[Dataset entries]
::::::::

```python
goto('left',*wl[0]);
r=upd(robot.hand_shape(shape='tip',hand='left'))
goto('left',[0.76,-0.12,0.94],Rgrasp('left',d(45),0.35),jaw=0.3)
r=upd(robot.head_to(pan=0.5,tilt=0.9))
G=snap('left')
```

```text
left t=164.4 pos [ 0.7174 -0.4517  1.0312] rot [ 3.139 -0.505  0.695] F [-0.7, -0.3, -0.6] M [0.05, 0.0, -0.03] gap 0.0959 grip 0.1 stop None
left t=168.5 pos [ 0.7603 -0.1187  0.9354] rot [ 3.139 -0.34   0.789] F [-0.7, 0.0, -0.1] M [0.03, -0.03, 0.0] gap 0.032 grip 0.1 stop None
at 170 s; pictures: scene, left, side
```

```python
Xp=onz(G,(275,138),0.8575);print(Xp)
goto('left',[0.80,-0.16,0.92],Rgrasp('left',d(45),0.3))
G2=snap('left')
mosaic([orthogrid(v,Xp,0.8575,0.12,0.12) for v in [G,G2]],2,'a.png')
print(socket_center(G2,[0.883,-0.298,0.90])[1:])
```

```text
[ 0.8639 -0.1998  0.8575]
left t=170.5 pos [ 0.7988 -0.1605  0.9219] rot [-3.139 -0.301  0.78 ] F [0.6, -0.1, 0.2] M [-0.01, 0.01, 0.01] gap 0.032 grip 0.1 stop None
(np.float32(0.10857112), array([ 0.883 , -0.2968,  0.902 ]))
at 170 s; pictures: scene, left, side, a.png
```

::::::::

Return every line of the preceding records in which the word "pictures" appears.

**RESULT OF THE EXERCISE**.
at 170 s; pictures: scene, left, side
at 170 s; pictures: scene, left, side, a.png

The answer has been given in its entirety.